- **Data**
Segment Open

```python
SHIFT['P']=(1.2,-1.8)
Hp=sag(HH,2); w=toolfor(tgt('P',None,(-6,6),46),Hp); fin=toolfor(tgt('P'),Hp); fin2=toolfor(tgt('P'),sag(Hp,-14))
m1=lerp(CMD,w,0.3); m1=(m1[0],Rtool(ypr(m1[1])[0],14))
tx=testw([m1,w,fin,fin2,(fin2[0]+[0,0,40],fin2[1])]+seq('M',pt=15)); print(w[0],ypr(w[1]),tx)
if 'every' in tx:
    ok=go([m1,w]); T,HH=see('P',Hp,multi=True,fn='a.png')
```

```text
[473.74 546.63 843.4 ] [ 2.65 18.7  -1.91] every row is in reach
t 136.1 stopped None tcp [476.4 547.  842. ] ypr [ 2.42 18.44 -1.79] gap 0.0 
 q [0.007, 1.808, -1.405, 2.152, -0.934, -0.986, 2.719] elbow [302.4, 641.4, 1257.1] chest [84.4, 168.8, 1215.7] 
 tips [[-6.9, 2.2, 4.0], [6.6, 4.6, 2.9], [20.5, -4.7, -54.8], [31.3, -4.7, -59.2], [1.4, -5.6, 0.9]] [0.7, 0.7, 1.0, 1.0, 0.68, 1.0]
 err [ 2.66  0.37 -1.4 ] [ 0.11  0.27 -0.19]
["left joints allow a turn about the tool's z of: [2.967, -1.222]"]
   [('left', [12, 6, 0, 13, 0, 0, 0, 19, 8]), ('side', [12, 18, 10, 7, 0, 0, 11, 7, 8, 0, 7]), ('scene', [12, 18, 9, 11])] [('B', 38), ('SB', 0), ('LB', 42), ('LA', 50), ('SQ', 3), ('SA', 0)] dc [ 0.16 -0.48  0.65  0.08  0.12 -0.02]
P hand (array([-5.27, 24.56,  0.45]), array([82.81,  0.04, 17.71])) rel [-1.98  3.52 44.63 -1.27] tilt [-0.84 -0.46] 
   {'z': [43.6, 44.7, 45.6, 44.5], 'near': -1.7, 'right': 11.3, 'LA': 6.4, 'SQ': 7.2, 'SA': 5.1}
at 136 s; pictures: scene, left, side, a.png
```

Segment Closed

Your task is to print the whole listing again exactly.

```python
SHIFT['P']=(1.2,-1.8)
Hp=sag(HH,2); w=toolfor(tgt('P',None,(-6,6),46),Hp); fin=toolfor(tgt('P'),Hp); fin2=toolfor(tgt('P'),sag(Hp,-14))
m1=lerp(CMD,w,0.3); m1=(m1[0],Rtool(ypr(m1[1])[0],14))
tx=testw([m1,w,fin,fin2,(fin2[0]+[0,0,40],fin2[1])]+seq('M',pt=15)); print(w[0],ypr(w[1]),tx)
if 'every' in tx:
    ok=go([m1,w]); T,HH=see('P',Hp,multi=True,fn='a.png')
```

```text
[473.74 546.63 843.4 ] [ 2.65 18.7  -1.91] every row is in reach
t 136.1 stopped None tcp [476.4 547.  842. ] ypr [ 2.42 18.44 -1.79] gap 0.0 
 q [0.007, 1.808, -1.405, 2.152, -0.934, -0.986, 2.719] elbow [302.4, 641.4, 1257.1] chest [84.4, 168.8, 1215.7] 
 tips [[-6.9, 2.2, 4.0], [6.6, 4.6, 2.9], [20.5, -4.7, -54.8], [31.3, -4.7, -59.2], [1.4, -5.6, 0.9]] [0.7, 0.7, 1.0, 1.0, 0.68, 1.0]
 err [ 2.66  0.37 -1.4 ] [ 0.11  0.27 -0.19]
["left joints allow a turn about the tool's z of: [2.967, -1.222]"]
   [('left', [12, 6, 0, 13, 0, 0, 0, 19, 8]), ('side', [12, 18, 10, 7, 0, 0, 11, 7, 8, 0, 7]), ('scene', [12, 18, 9, 11])] [('B', 38), ('SB', 0), ('LB', 42), ('LA', 50), ('SQ', 3), ('SA', 0)] dc [ 0.16 -0.48  0.65  0.08  0.12 -0.02]
P hand (array([-5.27, 24.56,  0.45]), array([82.81,  0.04, 17.71])) rel [-1.98  3.52 44.63 -1.27] tilt [-0.84 -0.46] 
   {'z': [43.6, 44.7, 45.6, 44.5], 'near': -1.7, 'right': 11.3, 'LA': 6.4, 'SQ': 7.2, 'SA': 5.1}
at 136 s; pictures: scene, left, side, a.png
```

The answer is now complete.